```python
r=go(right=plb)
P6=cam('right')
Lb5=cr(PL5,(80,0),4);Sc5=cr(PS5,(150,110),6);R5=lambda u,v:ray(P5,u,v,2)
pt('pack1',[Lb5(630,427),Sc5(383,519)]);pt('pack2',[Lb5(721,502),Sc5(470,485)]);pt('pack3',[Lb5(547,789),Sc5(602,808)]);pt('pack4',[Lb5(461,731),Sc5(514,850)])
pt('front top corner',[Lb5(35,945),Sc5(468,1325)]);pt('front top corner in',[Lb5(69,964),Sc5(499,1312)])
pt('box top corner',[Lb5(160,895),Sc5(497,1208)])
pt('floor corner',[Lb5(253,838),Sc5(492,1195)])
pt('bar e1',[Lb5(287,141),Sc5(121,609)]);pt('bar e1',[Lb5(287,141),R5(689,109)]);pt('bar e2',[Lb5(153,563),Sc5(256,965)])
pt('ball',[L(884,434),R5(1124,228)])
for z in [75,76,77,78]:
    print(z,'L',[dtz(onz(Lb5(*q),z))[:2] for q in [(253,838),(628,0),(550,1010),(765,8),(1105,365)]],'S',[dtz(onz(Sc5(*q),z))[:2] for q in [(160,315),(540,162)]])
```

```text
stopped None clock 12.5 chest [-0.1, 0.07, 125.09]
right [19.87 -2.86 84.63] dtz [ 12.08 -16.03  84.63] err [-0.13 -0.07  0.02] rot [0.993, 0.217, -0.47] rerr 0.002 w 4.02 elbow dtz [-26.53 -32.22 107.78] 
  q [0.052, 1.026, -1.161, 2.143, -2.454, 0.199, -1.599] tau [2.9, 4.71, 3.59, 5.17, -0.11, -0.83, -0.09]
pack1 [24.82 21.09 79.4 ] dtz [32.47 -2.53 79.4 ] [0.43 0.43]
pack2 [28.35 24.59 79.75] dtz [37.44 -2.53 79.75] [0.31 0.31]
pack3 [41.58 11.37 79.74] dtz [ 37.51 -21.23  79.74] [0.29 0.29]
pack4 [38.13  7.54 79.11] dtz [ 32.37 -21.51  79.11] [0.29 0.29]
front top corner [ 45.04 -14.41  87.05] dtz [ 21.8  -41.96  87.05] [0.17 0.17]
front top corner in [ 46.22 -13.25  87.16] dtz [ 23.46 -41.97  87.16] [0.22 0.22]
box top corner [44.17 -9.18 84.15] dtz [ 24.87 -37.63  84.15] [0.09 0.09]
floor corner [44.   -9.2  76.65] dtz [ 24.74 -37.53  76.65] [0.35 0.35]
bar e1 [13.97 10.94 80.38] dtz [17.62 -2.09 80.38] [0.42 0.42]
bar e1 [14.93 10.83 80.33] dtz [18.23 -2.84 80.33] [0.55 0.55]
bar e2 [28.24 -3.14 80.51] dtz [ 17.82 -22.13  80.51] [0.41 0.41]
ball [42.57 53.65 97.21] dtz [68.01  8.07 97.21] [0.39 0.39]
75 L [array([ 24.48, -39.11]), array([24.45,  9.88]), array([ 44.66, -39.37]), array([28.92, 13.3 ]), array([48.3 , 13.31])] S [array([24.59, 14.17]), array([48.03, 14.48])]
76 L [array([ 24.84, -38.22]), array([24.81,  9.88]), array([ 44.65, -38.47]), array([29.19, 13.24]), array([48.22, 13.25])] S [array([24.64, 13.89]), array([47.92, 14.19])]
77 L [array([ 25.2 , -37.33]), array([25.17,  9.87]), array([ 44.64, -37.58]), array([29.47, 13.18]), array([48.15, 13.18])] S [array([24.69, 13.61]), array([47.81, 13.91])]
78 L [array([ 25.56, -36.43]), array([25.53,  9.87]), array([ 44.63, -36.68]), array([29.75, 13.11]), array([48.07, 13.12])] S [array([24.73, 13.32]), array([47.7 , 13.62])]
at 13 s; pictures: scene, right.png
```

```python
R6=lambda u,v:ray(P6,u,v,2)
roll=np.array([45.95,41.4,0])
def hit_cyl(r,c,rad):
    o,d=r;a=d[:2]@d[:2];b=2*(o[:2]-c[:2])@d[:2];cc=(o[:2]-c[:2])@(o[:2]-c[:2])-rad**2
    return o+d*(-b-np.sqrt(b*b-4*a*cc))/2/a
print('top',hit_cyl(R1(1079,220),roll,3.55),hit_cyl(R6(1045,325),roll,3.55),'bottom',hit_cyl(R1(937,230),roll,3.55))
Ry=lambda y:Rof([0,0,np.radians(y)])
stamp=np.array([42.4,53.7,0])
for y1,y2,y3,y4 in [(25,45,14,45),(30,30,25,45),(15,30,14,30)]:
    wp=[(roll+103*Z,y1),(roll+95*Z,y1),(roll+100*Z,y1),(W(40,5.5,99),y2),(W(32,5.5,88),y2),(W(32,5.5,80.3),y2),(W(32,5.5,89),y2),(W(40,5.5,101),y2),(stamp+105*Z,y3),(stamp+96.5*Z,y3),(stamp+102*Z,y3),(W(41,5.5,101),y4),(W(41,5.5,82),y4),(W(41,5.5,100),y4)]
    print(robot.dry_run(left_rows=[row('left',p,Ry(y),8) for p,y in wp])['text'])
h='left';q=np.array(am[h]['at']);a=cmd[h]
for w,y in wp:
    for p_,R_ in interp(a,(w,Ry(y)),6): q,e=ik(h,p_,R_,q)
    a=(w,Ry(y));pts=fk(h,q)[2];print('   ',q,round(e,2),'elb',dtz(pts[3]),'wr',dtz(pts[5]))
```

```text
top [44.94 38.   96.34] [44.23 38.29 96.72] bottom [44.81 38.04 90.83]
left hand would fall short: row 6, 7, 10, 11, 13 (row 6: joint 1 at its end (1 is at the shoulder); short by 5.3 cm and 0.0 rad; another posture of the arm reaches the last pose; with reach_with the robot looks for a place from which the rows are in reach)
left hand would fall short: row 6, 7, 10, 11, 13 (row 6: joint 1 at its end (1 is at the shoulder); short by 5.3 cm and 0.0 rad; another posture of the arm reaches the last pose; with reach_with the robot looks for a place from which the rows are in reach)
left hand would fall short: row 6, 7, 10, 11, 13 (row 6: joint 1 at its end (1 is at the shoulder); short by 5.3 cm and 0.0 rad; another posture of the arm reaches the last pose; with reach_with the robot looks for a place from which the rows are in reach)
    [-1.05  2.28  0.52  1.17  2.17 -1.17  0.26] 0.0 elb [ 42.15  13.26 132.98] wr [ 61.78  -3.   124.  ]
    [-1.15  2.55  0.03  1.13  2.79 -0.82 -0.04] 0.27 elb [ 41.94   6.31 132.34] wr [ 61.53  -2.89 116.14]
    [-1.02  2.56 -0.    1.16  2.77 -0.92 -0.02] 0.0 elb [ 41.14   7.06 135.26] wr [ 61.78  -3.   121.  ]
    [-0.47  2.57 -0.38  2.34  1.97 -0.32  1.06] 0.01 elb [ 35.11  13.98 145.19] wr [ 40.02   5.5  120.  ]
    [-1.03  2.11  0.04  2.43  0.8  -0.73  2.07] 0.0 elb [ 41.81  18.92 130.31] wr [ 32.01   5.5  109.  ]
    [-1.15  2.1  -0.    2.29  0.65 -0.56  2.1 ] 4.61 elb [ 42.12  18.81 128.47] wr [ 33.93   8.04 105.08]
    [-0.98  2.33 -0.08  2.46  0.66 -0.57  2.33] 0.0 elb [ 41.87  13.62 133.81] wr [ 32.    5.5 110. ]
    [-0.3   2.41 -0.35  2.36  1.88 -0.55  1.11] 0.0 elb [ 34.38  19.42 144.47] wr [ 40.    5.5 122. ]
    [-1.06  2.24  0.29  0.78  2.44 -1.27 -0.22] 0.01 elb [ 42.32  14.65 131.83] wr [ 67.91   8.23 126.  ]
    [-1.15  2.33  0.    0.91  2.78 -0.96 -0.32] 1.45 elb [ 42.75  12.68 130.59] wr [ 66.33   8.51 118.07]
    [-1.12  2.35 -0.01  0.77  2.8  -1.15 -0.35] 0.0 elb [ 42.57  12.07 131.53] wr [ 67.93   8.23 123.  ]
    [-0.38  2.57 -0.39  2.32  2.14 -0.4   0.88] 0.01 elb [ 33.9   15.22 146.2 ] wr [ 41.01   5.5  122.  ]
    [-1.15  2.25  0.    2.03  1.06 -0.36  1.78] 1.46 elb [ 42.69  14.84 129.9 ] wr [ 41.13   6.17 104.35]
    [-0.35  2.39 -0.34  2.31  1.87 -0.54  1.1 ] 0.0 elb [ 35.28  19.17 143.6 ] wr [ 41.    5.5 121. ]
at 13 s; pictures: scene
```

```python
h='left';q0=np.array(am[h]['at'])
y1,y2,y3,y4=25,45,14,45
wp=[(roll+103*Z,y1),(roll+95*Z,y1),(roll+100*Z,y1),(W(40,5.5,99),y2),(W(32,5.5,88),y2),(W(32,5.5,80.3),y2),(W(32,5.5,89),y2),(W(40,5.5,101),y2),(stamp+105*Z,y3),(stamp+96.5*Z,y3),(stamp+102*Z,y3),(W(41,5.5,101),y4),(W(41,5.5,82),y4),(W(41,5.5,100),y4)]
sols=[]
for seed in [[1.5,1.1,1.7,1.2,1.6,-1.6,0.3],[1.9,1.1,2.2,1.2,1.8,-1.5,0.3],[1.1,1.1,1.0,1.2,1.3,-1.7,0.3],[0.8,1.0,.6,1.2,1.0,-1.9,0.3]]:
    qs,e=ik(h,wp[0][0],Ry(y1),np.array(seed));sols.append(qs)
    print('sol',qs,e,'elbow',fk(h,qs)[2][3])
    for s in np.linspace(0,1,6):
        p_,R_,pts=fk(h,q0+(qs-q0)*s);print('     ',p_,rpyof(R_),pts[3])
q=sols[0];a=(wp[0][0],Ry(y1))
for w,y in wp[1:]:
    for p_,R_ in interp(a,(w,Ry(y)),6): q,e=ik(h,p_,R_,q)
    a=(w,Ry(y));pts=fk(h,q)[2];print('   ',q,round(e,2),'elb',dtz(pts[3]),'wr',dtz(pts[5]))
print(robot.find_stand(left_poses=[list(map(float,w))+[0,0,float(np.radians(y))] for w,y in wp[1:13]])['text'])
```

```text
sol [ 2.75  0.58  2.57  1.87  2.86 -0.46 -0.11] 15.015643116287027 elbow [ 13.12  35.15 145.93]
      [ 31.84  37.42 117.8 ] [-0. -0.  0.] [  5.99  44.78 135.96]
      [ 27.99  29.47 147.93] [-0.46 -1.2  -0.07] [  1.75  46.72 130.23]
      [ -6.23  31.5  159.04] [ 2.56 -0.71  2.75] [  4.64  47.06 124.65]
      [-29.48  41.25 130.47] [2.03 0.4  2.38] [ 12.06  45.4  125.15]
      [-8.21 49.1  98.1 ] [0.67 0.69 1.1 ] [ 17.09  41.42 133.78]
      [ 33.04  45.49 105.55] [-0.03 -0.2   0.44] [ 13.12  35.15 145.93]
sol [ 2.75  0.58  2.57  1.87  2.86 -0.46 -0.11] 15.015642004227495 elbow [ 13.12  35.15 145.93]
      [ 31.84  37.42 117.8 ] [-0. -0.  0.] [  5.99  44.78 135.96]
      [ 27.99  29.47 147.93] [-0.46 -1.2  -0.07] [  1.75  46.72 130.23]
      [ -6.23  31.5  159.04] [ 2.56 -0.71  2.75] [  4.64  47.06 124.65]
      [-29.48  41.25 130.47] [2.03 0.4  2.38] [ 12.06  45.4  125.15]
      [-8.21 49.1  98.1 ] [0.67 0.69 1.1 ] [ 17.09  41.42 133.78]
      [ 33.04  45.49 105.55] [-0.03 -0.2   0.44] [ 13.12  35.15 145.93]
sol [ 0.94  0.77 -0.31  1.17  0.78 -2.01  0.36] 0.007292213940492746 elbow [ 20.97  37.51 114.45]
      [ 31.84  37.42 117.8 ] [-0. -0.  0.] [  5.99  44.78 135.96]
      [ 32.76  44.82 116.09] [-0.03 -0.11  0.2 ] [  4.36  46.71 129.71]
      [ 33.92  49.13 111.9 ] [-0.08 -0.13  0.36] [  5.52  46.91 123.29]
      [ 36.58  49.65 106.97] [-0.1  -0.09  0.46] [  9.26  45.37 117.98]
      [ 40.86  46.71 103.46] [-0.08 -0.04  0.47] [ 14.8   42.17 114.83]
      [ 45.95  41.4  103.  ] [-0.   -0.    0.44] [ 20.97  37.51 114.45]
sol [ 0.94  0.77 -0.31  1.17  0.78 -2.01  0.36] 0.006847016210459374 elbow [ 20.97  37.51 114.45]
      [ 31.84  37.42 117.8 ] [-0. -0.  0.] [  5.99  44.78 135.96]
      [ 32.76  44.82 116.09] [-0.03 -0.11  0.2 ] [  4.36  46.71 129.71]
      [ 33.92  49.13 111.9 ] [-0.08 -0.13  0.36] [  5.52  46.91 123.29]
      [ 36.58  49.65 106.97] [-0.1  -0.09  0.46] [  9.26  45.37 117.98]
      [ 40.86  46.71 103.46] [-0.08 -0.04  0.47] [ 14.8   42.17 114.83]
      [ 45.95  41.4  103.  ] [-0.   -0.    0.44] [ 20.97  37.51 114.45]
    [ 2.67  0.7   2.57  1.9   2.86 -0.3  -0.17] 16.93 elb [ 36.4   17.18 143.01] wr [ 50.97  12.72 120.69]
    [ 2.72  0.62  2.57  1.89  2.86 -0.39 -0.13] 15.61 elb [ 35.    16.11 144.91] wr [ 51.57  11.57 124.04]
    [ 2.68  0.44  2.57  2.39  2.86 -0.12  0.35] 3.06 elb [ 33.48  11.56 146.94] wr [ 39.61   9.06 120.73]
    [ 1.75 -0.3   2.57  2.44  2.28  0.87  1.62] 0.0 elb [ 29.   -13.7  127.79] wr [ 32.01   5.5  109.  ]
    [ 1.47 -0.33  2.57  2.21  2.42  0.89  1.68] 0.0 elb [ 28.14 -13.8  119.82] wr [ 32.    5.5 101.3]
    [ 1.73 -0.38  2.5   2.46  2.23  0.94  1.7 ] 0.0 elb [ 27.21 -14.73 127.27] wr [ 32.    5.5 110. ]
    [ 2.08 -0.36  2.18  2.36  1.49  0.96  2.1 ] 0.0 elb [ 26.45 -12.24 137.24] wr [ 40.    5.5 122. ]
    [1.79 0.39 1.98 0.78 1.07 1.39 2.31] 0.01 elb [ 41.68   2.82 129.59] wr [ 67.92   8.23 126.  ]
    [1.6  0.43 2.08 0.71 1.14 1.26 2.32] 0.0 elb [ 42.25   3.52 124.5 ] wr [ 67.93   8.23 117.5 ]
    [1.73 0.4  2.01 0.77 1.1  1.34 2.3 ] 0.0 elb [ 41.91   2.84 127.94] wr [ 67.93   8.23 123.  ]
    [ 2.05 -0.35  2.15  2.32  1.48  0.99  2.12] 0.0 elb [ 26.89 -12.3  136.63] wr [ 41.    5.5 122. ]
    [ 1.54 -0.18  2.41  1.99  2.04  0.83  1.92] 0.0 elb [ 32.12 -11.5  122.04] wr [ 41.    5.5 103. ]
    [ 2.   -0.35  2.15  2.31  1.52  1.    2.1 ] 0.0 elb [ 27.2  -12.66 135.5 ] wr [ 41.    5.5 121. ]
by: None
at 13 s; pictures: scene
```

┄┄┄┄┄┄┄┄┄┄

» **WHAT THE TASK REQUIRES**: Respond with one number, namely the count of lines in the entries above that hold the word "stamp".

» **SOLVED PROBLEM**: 3